RE: What is the top wood on this guitar? (in reply to Anders Eliasson

i see the page but it doesnt help much as it is just a list of abeto woods .
It is really a type of fir tree, and of which there are different colours and types ( red , white etc) and sub types ,
turns up in Spanish wikipedia as abeto comun o abeto blanco
in fact it seems to have a lot of sub groups and many names for the same thing
I knew there were some but not as many as i see here , i copy this for names list ..

Castellano: abete, abeto, abeto blanco, abeto-branco, abeto común, abeto de Escocia, abeto de hoja de tejo, abeto de hojas de tejo, abeto de Normandía, abeto noble, abeto pectinado, abeto plateado, abetuna, abetunas, picea, pinabete, pinabete común, pinavete, pino-abeto, sapino.
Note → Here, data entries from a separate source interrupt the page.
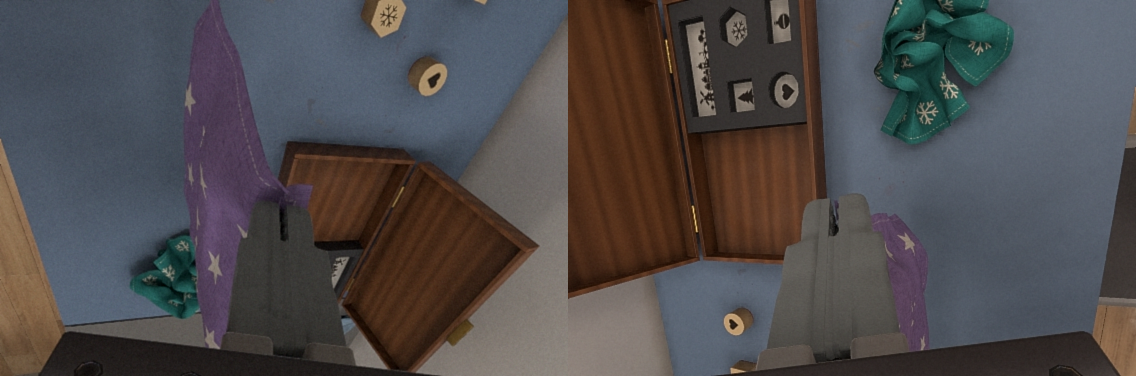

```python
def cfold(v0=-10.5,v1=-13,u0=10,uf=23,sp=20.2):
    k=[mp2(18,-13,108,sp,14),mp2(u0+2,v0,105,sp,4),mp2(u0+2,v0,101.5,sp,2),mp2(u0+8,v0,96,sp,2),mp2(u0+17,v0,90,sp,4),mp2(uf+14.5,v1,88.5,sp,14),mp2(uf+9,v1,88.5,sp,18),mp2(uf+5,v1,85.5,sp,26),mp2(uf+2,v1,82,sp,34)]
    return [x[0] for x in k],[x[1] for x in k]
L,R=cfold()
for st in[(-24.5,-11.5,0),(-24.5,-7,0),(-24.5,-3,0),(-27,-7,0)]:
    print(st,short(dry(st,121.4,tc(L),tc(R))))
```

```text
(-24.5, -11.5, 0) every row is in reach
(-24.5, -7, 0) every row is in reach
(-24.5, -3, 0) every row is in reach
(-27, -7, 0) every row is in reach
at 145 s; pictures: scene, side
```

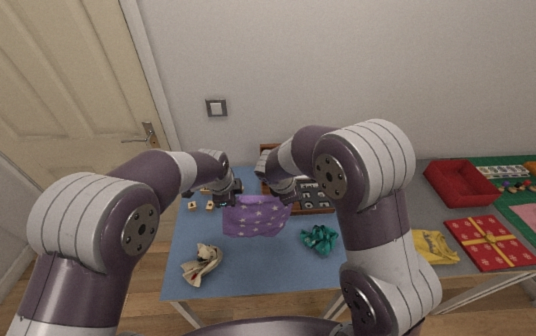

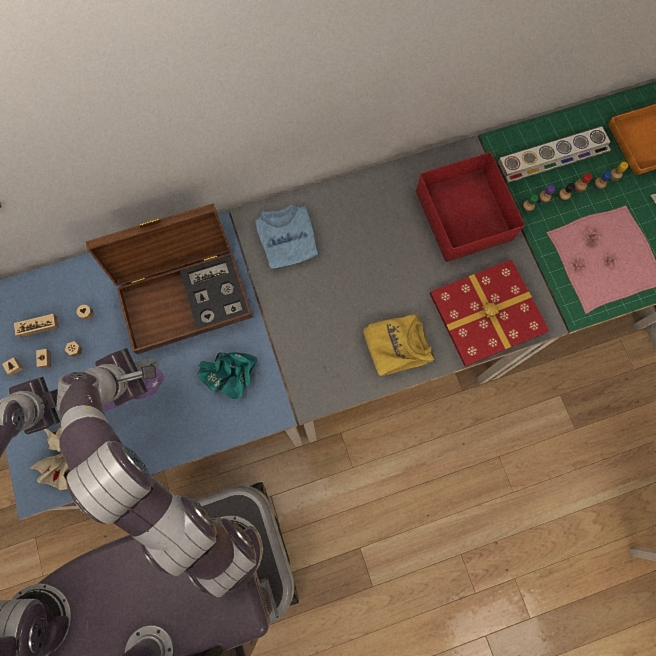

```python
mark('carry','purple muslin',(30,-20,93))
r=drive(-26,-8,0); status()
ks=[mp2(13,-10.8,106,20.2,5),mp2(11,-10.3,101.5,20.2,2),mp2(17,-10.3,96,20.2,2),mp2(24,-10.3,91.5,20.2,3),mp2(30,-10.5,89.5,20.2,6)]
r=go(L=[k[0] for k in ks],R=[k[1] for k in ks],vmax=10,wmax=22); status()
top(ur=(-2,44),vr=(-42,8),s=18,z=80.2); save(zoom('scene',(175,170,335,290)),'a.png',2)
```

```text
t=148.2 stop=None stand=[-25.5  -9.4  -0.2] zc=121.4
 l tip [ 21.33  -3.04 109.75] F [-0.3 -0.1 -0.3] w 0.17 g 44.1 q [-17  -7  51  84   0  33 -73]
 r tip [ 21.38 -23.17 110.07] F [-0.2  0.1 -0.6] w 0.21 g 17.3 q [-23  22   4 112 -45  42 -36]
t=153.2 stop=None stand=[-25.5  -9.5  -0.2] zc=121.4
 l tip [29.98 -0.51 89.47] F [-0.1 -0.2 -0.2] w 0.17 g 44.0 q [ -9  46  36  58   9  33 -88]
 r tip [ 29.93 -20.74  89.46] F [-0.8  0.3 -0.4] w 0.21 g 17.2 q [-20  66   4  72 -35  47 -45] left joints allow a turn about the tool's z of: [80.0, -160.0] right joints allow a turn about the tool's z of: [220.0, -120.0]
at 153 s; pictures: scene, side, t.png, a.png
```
Altoaragonés: abet, abete, abetina, abeto. Aragonés: abet, abete, abetuna, abetunas, abez, bet, pibet, pinabete.

But anyway its basically a christmas tree,.......
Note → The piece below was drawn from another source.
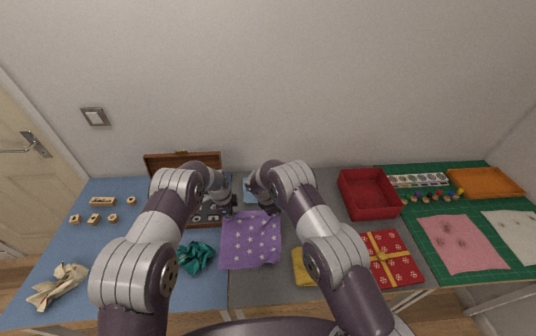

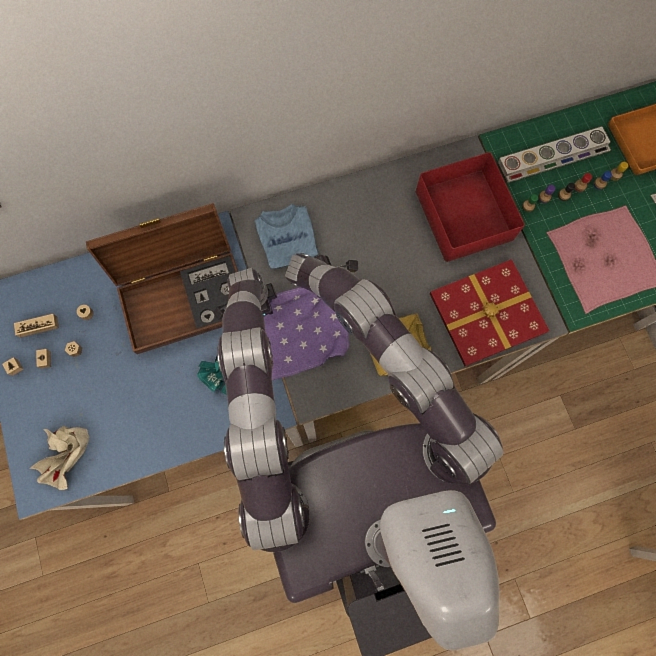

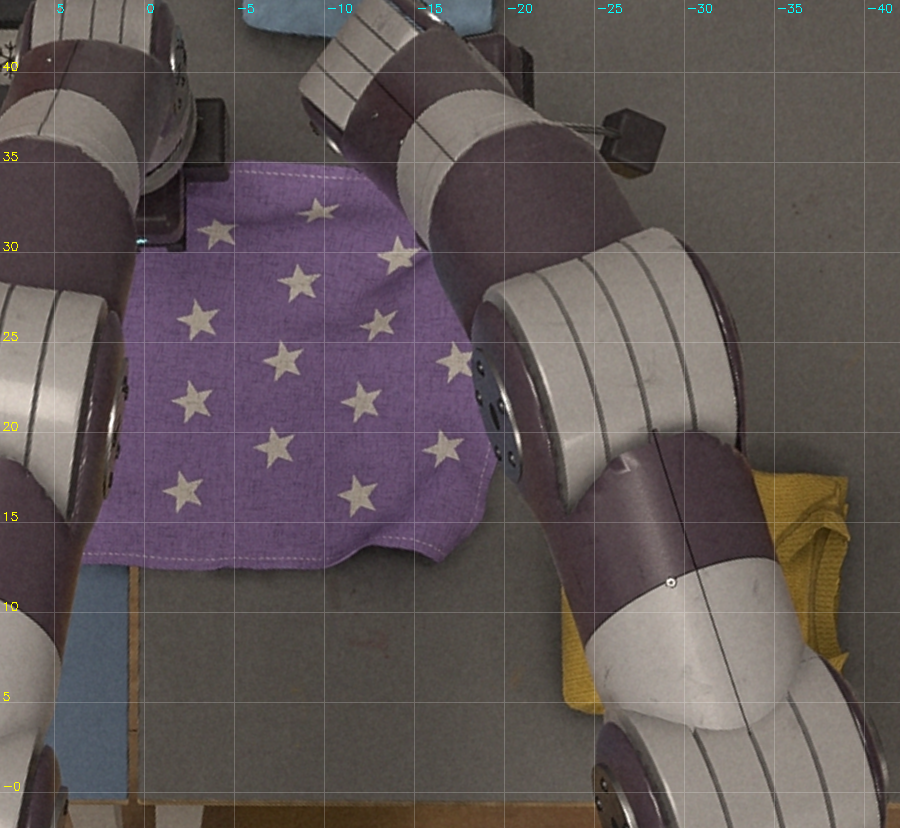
Also I read a cabinet maker writing about this wood

Las maderas se diferencian por cinco caracteristicas: Color, veta, dureza, higroscopicidad (absorcion de humedad) y el costo

Abeto y pino es la misma familia de las Coniferas (ramaje en forma conica), Abeto es un tipo o variedad de pino. Es muy usado como arbol de navidad. Como en casi todos los pinos lo hay blanco y lo hay rojo.

El pino Abeto o cualquier otro, es de color blanco o rojo, de veta abundante y marcada, consistencia blanda, muy higroscopico, de bajo costo en relacion a otras maderas.
La variedad de pino o Abeto rojo absorbe menos humedad que la variedad blanca, por que es aceitoso, mas resinoso.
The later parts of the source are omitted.